The cop’s name was Andy Jackson—“Not the President.” Chase came up, trailed by her assistant, and shook his hand.
“You want to go in?” Jackson asked. “Not much to see except a dead body, shot once in the forehead, apparently after getting out of his car. The car door is still open, but the garage door is down. It looks like he went to meet somebody at the exit door and was shot where he stood. Probably a .38 or .40-something caliber handgun, judging from the hole. The slug went through his head and into the wall and out the back—the wall’s Sheetrock, and didn’t slow it down much. We’re probably not going to find the slug without jumping through our butts. I’d like to finish with the crime scene stuff before we trample all over it . . .”
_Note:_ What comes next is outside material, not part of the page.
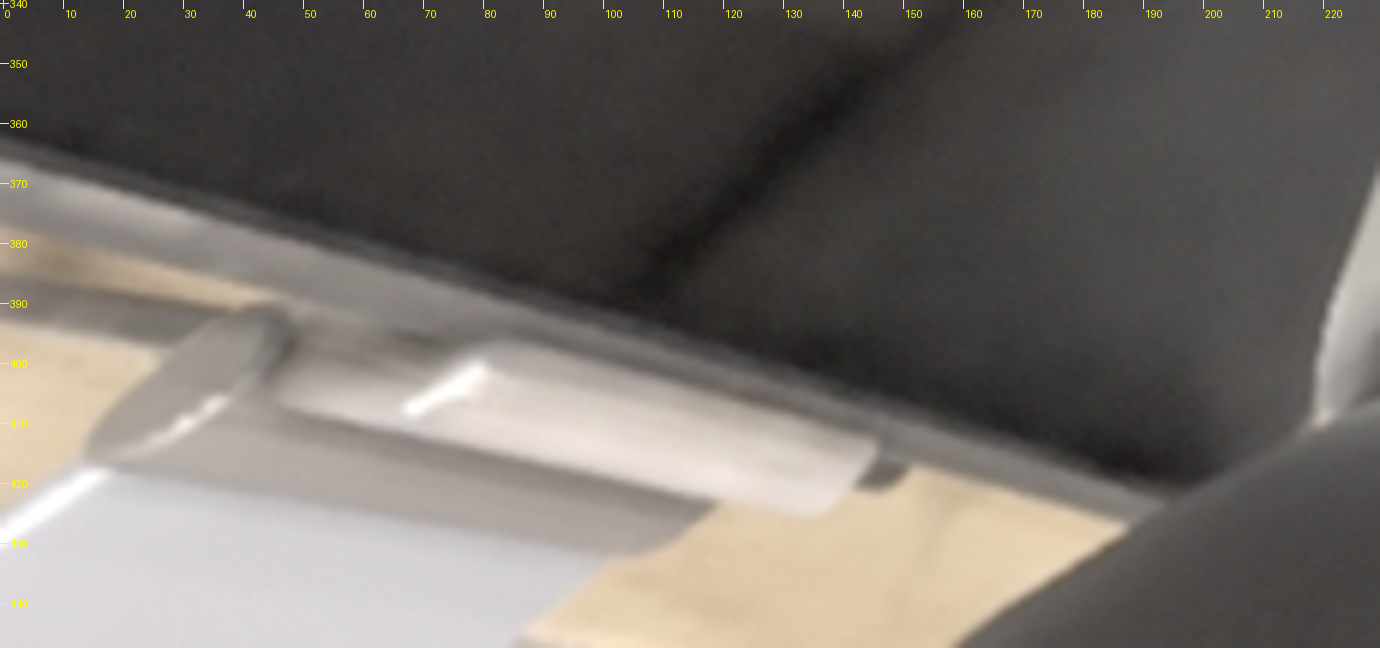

“Finish with the crime scene,” Chase said. “What does Lang have to say? Can we talk to him?”
“Sure. He’s in the main house, Gibson has an apartment over the garage.” Jackson pointed at the garage and Chase turned to look. “Far enough away that Lang says he never heard a thing. Neighbors didn’t hear anything, either, the ones we’ve been able to find.”
“What do you think about Lang?” Lucas asked.
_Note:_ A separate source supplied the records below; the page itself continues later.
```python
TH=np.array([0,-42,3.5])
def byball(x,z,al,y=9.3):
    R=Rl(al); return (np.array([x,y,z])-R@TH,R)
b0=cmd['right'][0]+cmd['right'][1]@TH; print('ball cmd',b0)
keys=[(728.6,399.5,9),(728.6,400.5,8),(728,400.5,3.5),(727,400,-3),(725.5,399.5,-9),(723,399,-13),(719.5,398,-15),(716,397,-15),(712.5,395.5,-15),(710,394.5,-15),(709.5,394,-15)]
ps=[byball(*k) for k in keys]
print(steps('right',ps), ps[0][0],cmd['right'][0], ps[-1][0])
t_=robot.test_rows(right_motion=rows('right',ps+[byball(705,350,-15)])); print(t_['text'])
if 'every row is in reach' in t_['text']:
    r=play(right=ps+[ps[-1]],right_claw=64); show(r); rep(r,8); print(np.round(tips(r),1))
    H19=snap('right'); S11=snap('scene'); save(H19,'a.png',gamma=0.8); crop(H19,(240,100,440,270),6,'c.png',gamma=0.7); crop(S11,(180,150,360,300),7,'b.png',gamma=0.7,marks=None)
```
“Don’t tell him I said so, not yet, but he looks okay to me. Shook up, bad. Of course, you could be shook up if you killed somebody, but I don’t think he did. No complicated alibi. He said Gibson went out last night, after work, said he was going to meet some people on a research project. He was talking to some members of a group called White Fist. Lang’s n
ot sure of the time, but he watched a news program until 10:30 or so, and spent some time in the bathroom, washing his face and brushing his teeth and putting on his pajamas, so he thinks he was in bed around eleven. He saw headlights on his curtains before he went to sleep, and that’s the last thing he knew until he got up this morning.”
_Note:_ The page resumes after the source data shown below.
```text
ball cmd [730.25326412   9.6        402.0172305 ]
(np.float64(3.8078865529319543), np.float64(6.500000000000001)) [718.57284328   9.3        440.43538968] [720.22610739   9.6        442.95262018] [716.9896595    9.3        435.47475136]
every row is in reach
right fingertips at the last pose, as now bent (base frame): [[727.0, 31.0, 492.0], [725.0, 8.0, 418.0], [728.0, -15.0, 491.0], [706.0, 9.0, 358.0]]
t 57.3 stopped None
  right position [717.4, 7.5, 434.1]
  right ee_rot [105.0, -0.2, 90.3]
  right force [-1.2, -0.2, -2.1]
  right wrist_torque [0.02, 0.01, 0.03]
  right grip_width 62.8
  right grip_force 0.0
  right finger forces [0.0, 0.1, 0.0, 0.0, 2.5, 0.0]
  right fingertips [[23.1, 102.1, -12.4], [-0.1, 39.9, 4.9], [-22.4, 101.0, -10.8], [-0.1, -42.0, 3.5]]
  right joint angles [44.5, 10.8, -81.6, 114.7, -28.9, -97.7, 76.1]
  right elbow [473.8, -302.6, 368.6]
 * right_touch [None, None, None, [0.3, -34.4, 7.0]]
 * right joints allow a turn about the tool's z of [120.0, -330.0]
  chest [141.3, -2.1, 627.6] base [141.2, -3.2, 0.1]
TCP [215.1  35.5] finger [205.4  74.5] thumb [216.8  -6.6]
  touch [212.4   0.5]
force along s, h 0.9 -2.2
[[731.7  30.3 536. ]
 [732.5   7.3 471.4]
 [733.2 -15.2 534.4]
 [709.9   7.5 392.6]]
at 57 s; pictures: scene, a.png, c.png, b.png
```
“He’s sure it was Gibson? The headlights?”
“He assumed it was, but he didn’t look. Not to say that there might not have been somebody in the car with him. But it looks to me like somebody might have either followed him here, or been waiting for him here, and met Gibson at the door.”
Chase: “Was Gibson involved with anyone?”
“Lang says no. He said Gibson had a girlfriend a couple of years back, for a short time, but he hadn’t seen her for a while. We’ll check to see what she has to say: we’ve got a name. We haven’t had time to talk to Lang much—I’ve been here for . . .” He looked at his watch. “. . . about fifteen minutes.”
* * *
—
“LET’S TALK TO LANG,” Chase said.
On the walk to the main house, Jackson asked, “You think it had to do with Gibson’s research? On these alt-right people?”
“That’s an obvious possibility,” Chase said, “depending on who exactly he was looking at, and how he was going about it.”
“As soon as your crime scene people are done, we need to get up in his apartment and look for a notebook or a laptop or anything else he might have taken notes on,” Lucas said. “We need to check his phone calls, see if there are GPS links that the phone company can help us with.”
“We can do all that,” Jackson said. “There is a laptop up there for sure, and quite a few legal pads.”
“We’d like to be there when you look,” Chase said. “If there’s a link going out to a shooter group—this White Fist sounds interesting—we need to know which one it was.”